And in one of Mam Sue's first lines of text
she makes reference to the significance of the
"smouldering wood fire," and in
particular she says to Millie "See dat log
dah, Millie? De one fallin' tuh de side dah
wid de big flame lappin' 'round hit? Dat
means big doin's 'round heah tonight!"
The bible and their faith/religion also
figures quite prominently in this family's
life. And later in the play, when we first see
John he is wearing his French War Cross medal.
I am quite interested in the possibilities of how a literal and/or impressionist version of The Blue Star Banner might be incorporated into our virtual backgrounds for Aftermath's reading. The Blue Star Banner symbol, its significance, and how the very country that John bravely served and put his life on the line for, did not serve him and his family equally...His father is lynched for standing up for his basic rights. Well, that is the sad aftermath for John and his family, which leads John to, in honor of his father and his sense of integrity, put his life on the line in Jim Crow South Carolina...to demand respect and accountability for the value that Black Lives DO Matter. And here we are in 2021, where we are currently grappling with the recent, troubling insurrection in our nation's capital, as a result of the aftermath of our recent presidential election and the ongoing history of systemic racism in our United States of America. I recently read a New York Times
editorial written by the remarkable Charlayne
Hunter-Gault, who was one of the two first
African American students to integrate the
University of Georgia in 1961. Here is an
excerpt from her op-ed, "History is often
defined as what happened in the past, and, as
my journalism professor said on the first day
of class, 'We learn from history that we do
not learn from history.' Sixty years after
Hamilton and I desegregated the University of
Georgia, I hope we can all remember and
examine our country's history in its difficult
entirety - at a time when the kind of division
I experienced walking onto that campus on Jan.

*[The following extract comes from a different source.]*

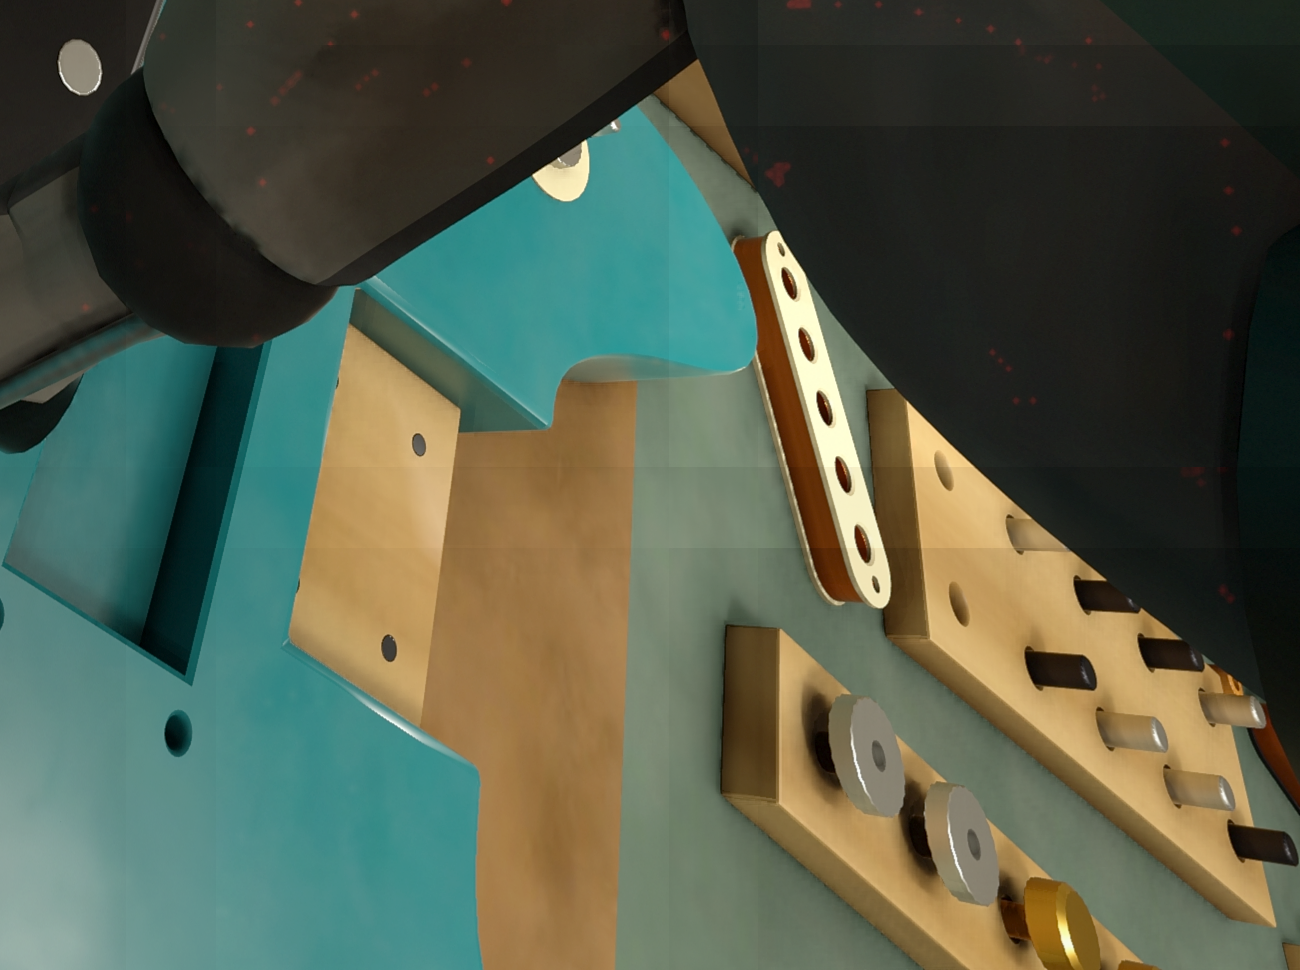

9, 1961, has reared its ugly head all over
this country."
How timely to share Miss Burrill's play on January 16, 2021, "examining our country's history in its difficult entirety." -Director Timothy Johnson
Scholar's Voices:
Koritha
Mitchell (who will offer her thoughts and
expertise on Burrill's Aftermath at
Metropolitan Virtual Playhouse post-reading on
1/16/2021) is a literary historian, cultural critic,
and associate professor of English at Ohio State
University. She is author of Living
with Lynching: African American Lynching Plays,
Performance, and Citizenship, which
won book awards from the American Theatre and Drama
Society and from the Society for the Study of American
Women Writers. She is editor of the Broadview
Edition of Frances Harper’s 1892 novel Iola
Leroy, and her articles include “James
Baldwin, Performance Theorist, Sings the Blues for
Mister Charlie,” published by American Quarterly, and
“Love in Action,” which appeared in Callaloo and draws
parallels between lynching and violence against LGBTQ+
communities. Her second monograph, From
Slave Cabins to the White House: Homemade
Citizenship in African American Culture,
was published in August 2020 by the University of
Illinois Press. Her commentary has appeared in outlets
such as CNN,
Good Morning
America, The
Huffington Post, NBC News, PBS Newshour,
and NPR's Morning
Edition. On Twitter, she’s @ProfKori.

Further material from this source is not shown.